Multlineage dysplasia
Patients with multilineage dysplasia can have good responses to hypomethylating agents, either azacitidine 75 mg/m2 IV or subcutaneously for 3 days every 4 weeks, or decitabine 20 mg/m2 IV for 3 days every 4 weeks.
“Another approach to treating patients with multilineage dysplasia is to consider the use of antithymocyte globulin; in other words, treat these patients as if they have aplastic anemia, because there are some types of MDS in which immune-mediated destruction of bone marrow plays a role,” Dr. Sekeres said.

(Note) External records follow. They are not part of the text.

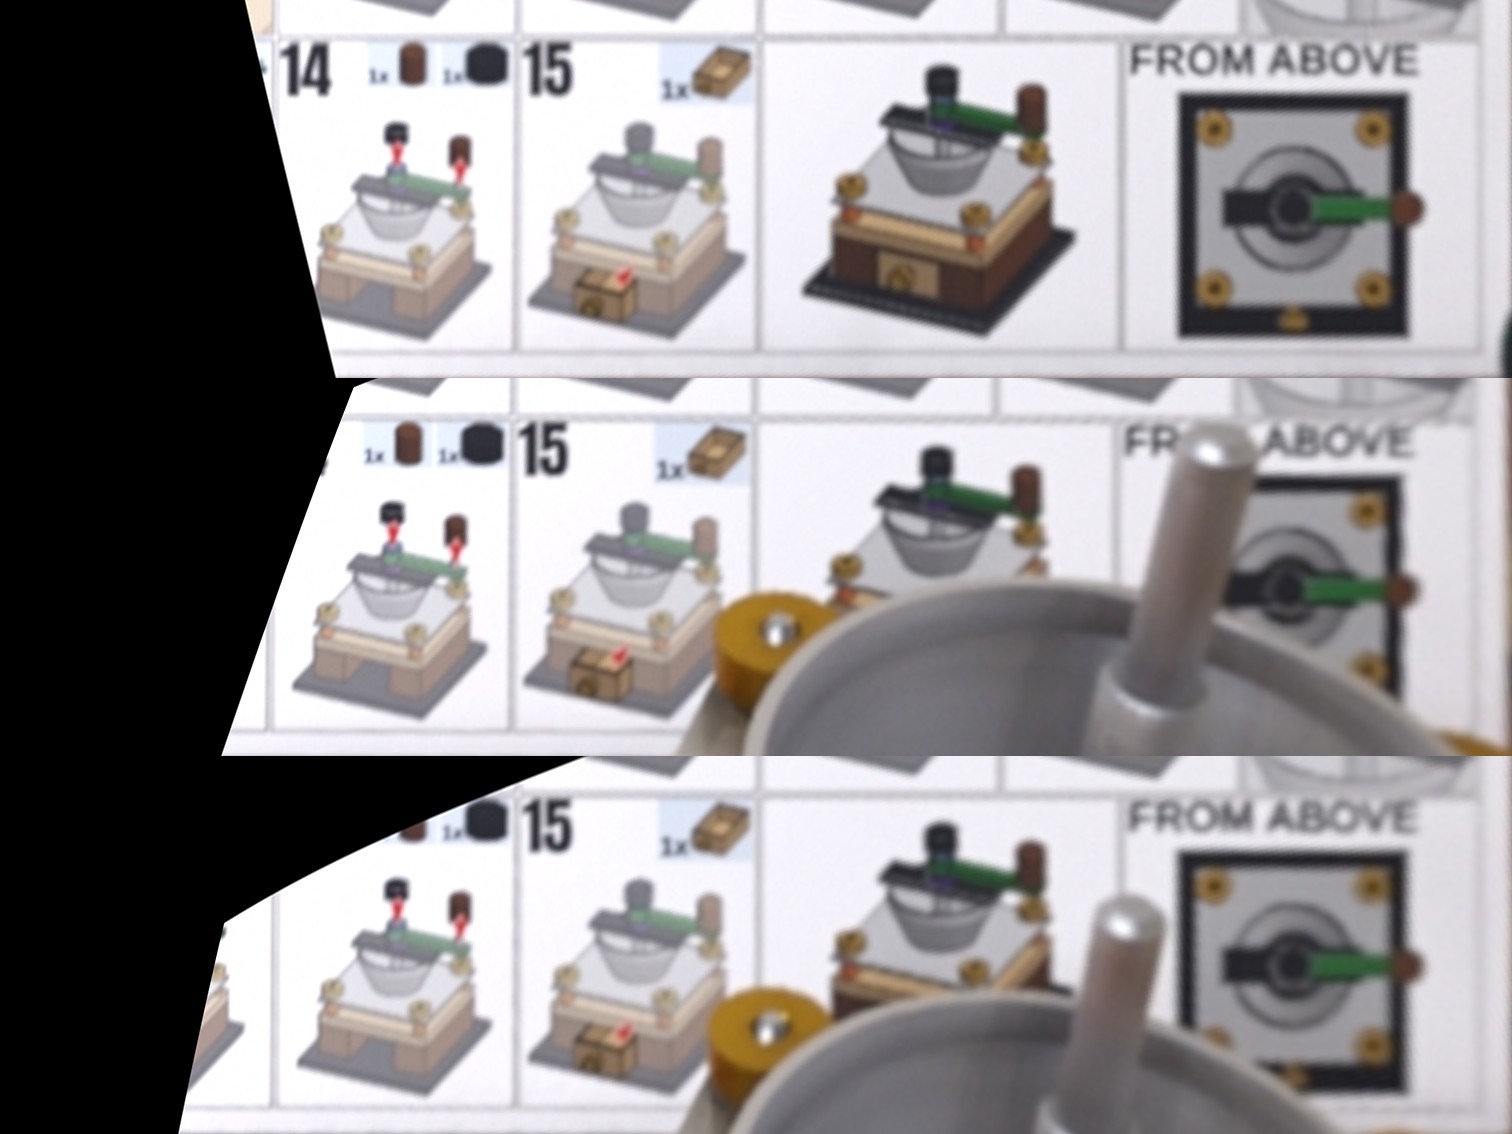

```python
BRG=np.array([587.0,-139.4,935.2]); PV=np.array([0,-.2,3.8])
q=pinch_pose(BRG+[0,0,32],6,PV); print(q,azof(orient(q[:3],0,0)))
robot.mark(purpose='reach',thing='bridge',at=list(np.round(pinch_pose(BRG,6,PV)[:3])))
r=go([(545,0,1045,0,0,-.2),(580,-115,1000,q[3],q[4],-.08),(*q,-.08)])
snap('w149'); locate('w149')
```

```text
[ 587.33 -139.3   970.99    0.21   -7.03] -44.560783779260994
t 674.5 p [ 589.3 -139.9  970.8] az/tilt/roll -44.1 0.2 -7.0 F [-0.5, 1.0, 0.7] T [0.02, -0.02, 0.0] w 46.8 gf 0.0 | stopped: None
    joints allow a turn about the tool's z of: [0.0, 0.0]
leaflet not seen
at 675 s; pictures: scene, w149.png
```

“This is particularly appealing in patients who have a hyperplastic marrow, or those who have other autoimmune conditions that are going on that may indicate a broader autoimmune process that’s involved in the bone marrow,” he added.
Patients treated with antithymocyte globulin require hospitalization with discharge on steroids for 1 month to prevent serum sickness in response to the treatment, and maintenance on low-dose cyclosporine.
“In MDS, unfortunately, our understanding of the biology of the disease far exceeds what we can do about it, but we’re starting to catch up,” Dr. Sekeres said.
No funding source for the presentation was disclosed. Dr. Sekeres disclosed serving on advisory boards for Celegene/Bristol-Myers Squibb, Takeda/Millenium, and Pfizer.